To help practitioners in developing countries better incorporate these new challenges into their planning programs, ESMAP has teamed with the World Bank’s Transport Anchor, the Public-Private Infrastructure Advisory Facility (PPIAF), and World Bank regional teams to create a capacity building program, “Leaders in Urban Transport Planning.

The program seeks to develop capacities for understanding these new linkages between disciplines to support improved urban transport planning in a comprehensive and holistic manner. The target group for such a program is senior policy makers and planners in cities, provincial governments and national governments.

Given the learning preferences of such a group, the program uses a case study and action learning approach rather than a lecture based approach. It also has a self study phase that precedes the case study and action learning phase, where basic issues are highlighted in a series of easy-to-read and simple self study material. The self study material is broken out into 24 modules, divided across 7 thematic clusters.

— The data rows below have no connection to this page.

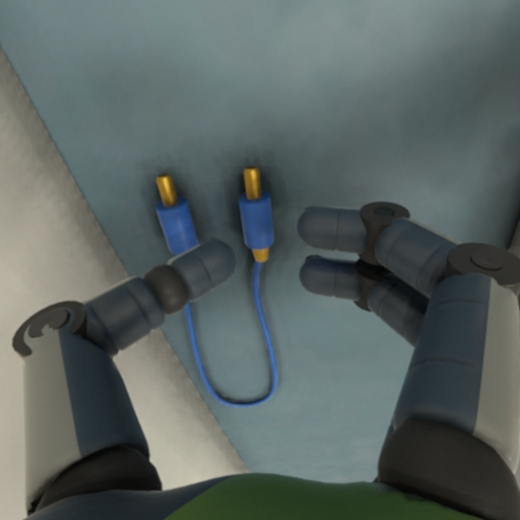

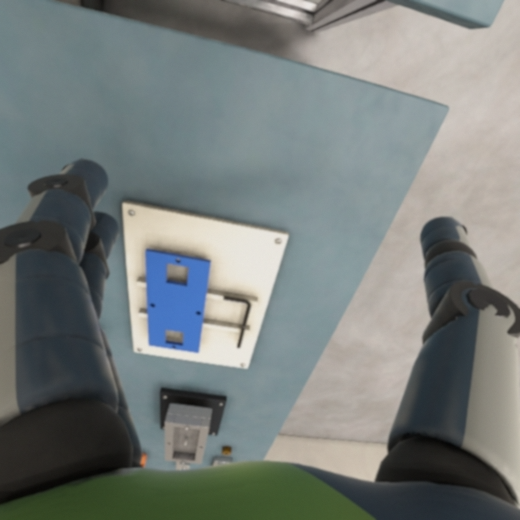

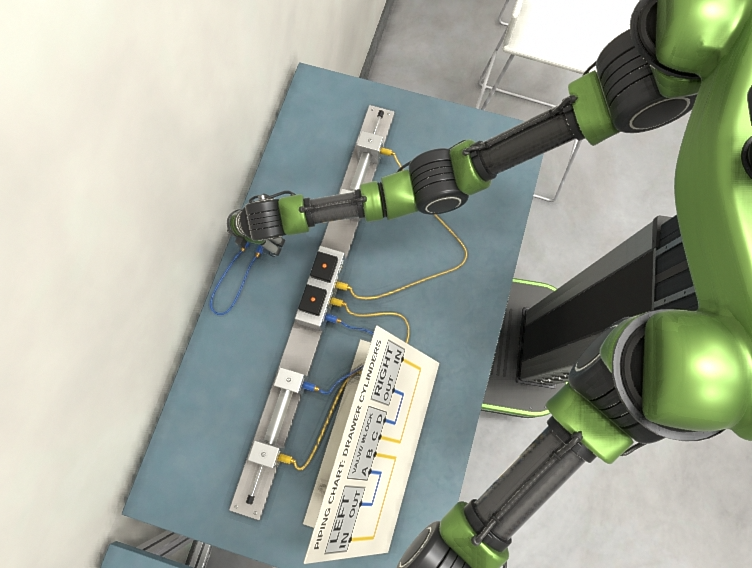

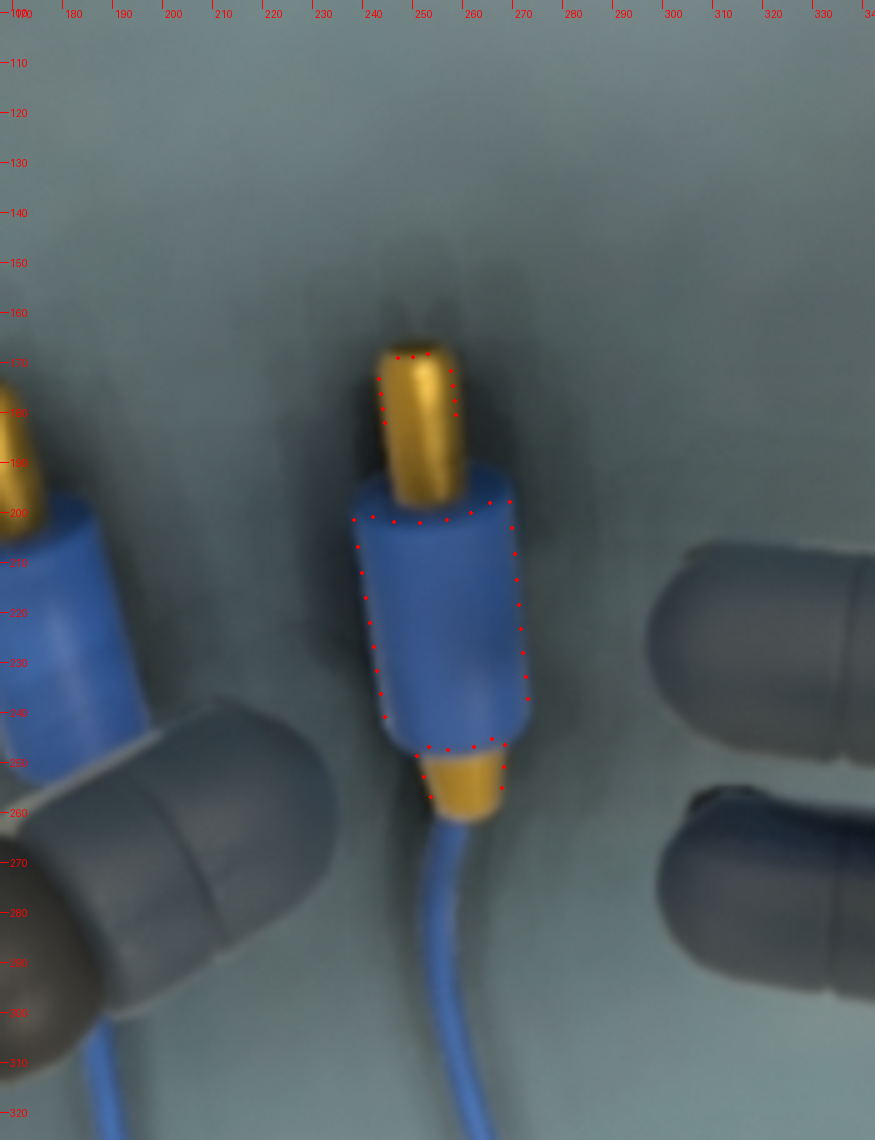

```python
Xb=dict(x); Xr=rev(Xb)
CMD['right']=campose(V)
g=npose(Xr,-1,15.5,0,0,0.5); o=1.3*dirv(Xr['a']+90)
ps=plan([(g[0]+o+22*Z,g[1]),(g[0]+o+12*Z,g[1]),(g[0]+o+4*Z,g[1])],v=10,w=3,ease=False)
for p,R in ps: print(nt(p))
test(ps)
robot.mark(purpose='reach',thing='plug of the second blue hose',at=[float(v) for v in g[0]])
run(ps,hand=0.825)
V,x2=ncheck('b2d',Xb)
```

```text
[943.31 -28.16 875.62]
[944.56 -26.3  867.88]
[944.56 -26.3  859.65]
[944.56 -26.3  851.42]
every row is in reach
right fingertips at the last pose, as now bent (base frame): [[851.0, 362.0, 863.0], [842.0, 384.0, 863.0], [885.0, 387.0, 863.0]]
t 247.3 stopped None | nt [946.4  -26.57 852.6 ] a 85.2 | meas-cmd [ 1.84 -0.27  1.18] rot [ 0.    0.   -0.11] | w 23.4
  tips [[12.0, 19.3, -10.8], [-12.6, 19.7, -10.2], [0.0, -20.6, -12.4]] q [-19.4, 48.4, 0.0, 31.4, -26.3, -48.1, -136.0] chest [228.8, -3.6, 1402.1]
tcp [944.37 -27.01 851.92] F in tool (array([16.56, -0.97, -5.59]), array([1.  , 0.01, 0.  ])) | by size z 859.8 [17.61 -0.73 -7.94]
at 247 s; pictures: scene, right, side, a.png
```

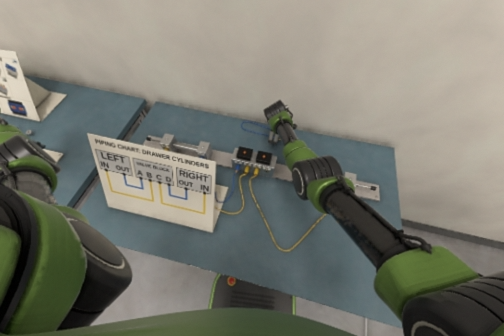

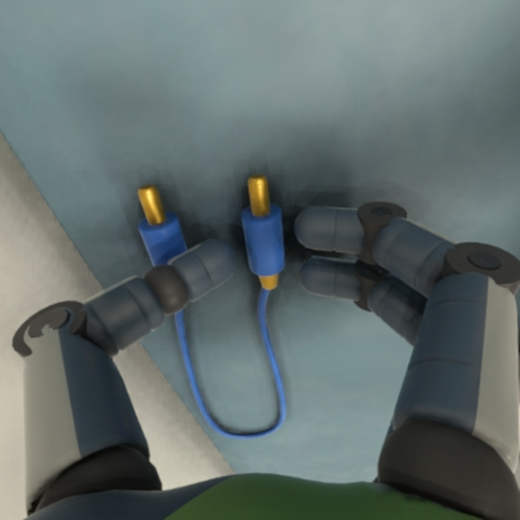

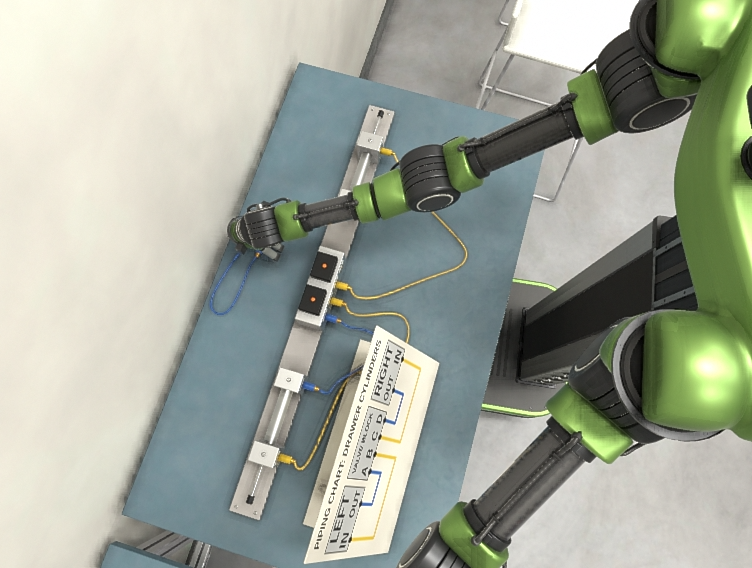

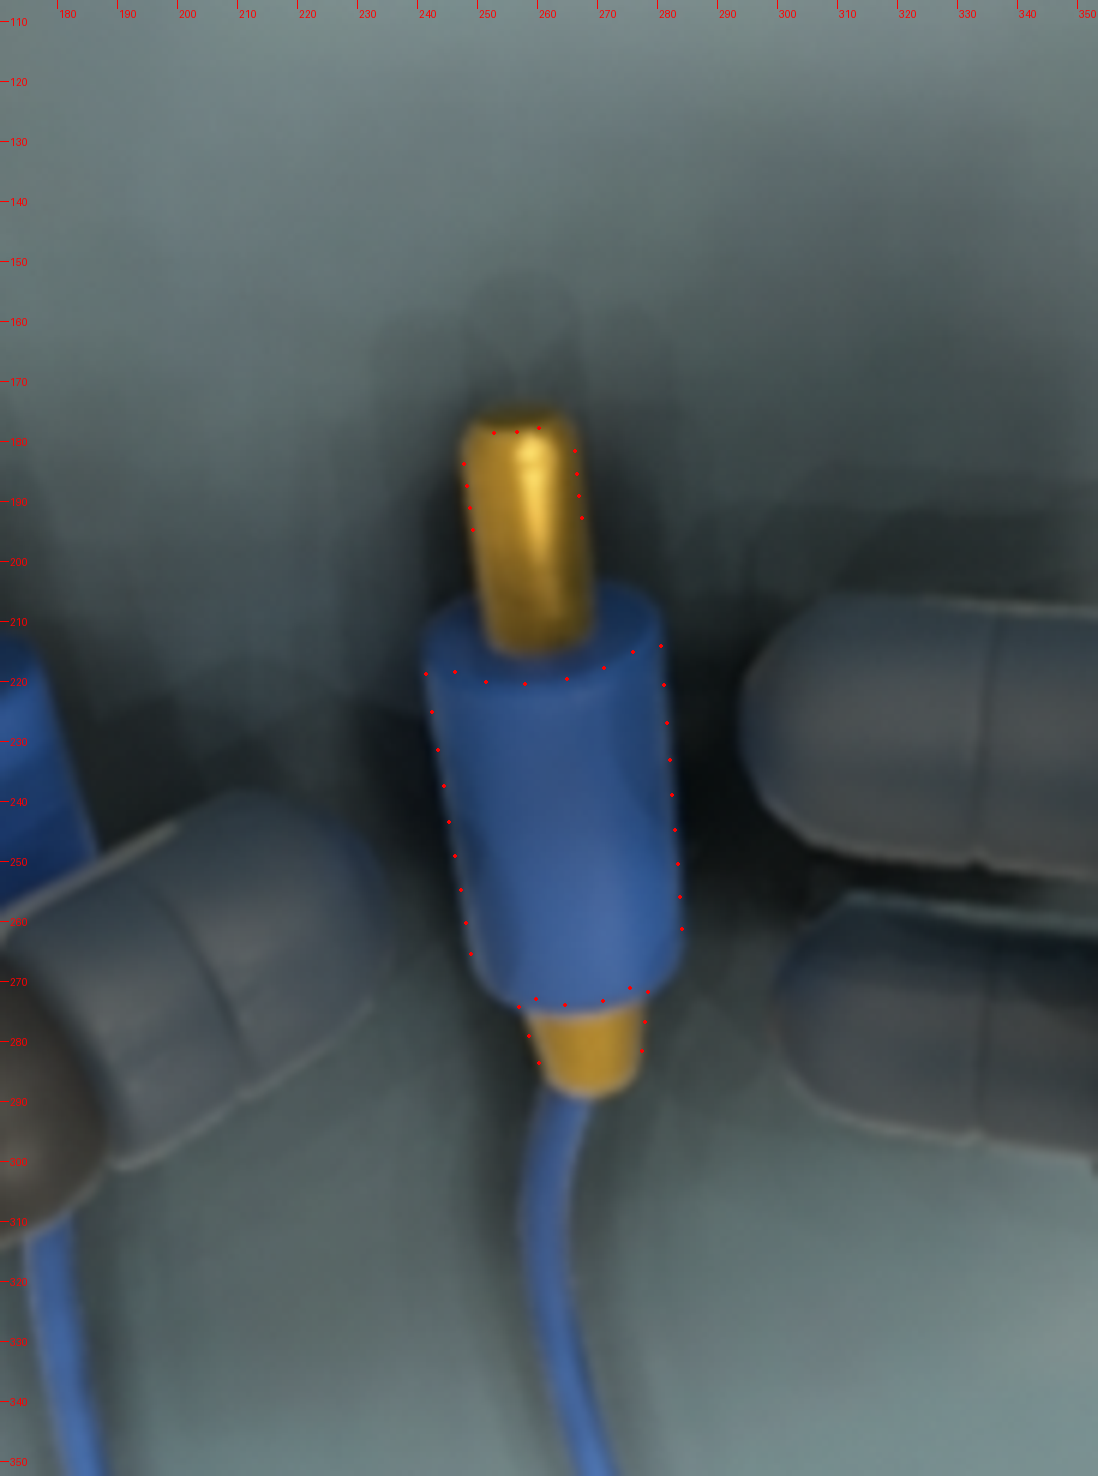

The first international training event under this program was held in Singapore on January 15-21, 2012, in conjunction with Singapore’s Land Transport Authority (LTA) Academy. Over 60 participants from 13 countries ranging from Mexico to South Africa, and India to Vietnam, attended the workshop, which was supported by ESMAP, PPIAF, and AusAID. The participants - who included transport administrators and planners from national, provincial and city governments - reviewed case studies from around the region, including Singapore, New Delhi, Jakarta and Ho Chi Minh City. Other sessions looked at the intersection between land use and transport planning, the management of transit corridors, and the integration of transport systems and services.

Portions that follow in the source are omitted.